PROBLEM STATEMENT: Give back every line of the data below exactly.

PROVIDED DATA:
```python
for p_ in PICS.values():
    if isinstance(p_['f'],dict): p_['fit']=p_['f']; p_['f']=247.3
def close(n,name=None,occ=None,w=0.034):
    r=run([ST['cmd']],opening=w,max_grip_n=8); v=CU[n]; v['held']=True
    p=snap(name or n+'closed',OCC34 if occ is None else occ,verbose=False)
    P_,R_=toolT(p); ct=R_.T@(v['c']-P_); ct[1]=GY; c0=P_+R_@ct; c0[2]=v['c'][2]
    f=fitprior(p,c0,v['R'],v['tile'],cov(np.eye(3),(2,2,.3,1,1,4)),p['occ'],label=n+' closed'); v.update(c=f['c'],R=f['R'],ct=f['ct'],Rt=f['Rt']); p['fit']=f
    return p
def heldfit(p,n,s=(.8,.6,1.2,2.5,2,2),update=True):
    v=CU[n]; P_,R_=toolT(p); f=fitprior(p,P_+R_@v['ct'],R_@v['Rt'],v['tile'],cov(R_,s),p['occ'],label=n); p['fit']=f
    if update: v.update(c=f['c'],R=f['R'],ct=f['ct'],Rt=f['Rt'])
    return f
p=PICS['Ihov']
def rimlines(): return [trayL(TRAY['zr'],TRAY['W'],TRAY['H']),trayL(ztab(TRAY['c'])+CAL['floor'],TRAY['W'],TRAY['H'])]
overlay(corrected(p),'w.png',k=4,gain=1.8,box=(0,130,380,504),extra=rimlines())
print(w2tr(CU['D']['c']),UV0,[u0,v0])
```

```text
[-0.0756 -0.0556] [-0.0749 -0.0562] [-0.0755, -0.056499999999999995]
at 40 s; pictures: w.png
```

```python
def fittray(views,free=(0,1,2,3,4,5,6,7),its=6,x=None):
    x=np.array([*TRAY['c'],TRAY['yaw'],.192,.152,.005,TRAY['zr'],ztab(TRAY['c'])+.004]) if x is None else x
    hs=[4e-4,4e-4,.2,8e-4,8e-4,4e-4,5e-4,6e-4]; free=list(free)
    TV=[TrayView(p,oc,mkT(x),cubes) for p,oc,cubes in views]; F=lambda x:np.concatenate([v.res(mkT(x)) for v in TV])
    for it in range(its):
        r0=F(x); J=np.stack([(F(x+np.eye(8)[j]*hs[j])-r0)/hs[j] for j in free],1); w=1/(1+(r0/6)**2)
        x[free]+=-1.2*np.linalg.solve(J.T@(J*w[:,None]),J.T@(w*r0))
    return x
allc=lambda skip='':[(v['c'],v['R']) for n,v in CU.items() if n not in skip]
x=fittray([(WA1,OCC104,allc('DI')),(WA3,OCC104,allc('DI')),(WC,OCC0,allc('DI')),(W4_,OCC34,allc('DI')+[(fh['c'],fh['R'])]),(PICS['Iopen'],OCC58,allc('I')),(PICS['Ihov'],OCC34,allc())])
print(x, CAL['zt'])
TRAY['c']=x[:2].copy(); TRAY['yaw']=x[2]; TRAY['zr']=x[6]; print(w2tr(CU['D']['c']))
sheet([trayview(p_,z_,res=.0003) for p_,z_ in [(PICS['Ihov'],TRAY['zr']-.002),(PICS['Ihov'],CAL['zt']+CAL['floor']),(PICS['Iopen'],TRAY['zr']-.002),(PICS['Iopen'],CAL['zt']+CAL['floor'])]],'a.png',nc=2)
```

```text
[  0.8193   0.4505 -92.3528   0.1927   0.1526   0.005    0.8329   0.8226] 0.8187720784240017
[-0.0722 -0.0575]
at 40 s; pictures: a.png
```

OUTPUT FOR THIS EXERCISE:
```python
for p_ in PICS.values():
    if isinstance(p_['f'],dict): p_['fit']=p_['f']; p_['f']=247.3
def close(n,name=None,occ=None,w=0.034):
    r=run([ST['cmd']],opening=w,max_grip_n=8); v=CU[n]; v['held']=True
    p=snap(name or n+'closed',OCC34 if occ is None else occ,verbose=False)
    P_,R_=toolT(p); ct=R_.T@(v['c']-P_); ct[1]=GY; c0=P_+R_@ct; c0[2]=v['c'][2]
    f=fitprior(p,c0,v['R'],v['tile'],cov(np.eye(3),(2,2,.3,1,1,4)),p['occ'],label=n+' closed'); v.update(c=f['c'],R=f['R'],ct=f['ct'],Rt=f['Rt']); p['fit']=f
    return p
def heldfit(p,n,s=(.8,.6,1.2,2.5,2,2),update=True):
    v=CU[n]; P_,R_=toolT(p); f=fitprior(p,P_+R_@v['ct'],R_@v['Rt'],v['tile'],cov(R_,s),p['occ'],label=n); p['fit']=f
    if update: v.update(c=f['c'],R=f['R'],ct=f['ct'],Rt=f['Rt'])
    return f
p=PICS['Ihov']
def rimlines(): return [trayL(TRAY['zr'],TRAY['W'],TRAY['H']),trayL(ztab(TRAY['c'])+CAL['floor'],TRAY['W'],TRAY['H'])]
overlay(corrected(p),'w.png',k=4,gain=1.8,box=(0,130,380,504),extra=rimlines())
print(w2tr(CU['D']['c']),UV0,[u0,v0])
```

```text
[-0.0756 -0.0556] [-0.0749 -0.0562] [-0.0755, -0.056499999999999995]
at 40 s; pictures: w.png
```

```python
def fittray(views,free=(0,1,2,3,4,5,6,7),its=6,x=None):
    x=np.array([*TRAY['c'],TRAY['yaw'],.192,.152,.005,TRAY['zr'],ztab(TRAY['c'])+.004]) if x is None else x
    hs=[4e-4,4e-4,.2,8e-4,8e-4,4e-4,5e-4,6e-4]; free=list(free)
    TV=[TrayView(p,oc,mkT(x),cubes) for p,oc,cubes in views]; F=lambda x:np.concatenate([v.res(mkT(x)) for v in TV])
    for it in range(its):
        r0=F(x); J=np.stack([(F(x+np.eye(8)[j]*hs[j])-r0)/hs[j] for j in free],1); w=1/(1+(r0/6)**2)
        x[free]+=-1.2*np.linalg.solve(J.T@(J*w[:,None]),J.T@(w*r0))
    return x
allc=lambda skip='':[(v['c'],v['R']) for n,v in CU.items() if n not in skip]
x=fittray([(WA1,OCC104,allc('DI')),(WA3,OCC104,allc('DI')),(WC,OCC0,allc('DI')),(W4_,OCC34,allc('DI')+[(fh['c'],fh['R'])]),(PICS['Iopen'],OCC58,allc('I')),(PICS['Ihov'],OCC34,allc())])
print(x, CAL['zt'])
TRAY['c']=x[:2].copy(); TRAY['yaw']=x[2]; TRAY['zr']=x[6]; print(w2tr(CU['D']['c']))
sheet([trayview(p_,z_,res=.0003) for p_,z_ in [(PICS['Ihov'],TRAY['zr']-.002),(PICS['Ihov'],CAL['zt']+CAL['floor']),(PICS['Iopen'],TRAY['zr']-.002),(PICS['Iopen'],CAL['zt']+CAL['floor'])]],'a.png',nc=2)
```

```text
[  0.8193   0.4505 -92.3528   0.1927   0.1526   0.005    0.8329   0.8226] 0.8187720784240017
[-0.0722 -0.0575]
at 40 s; pictures: a.png
```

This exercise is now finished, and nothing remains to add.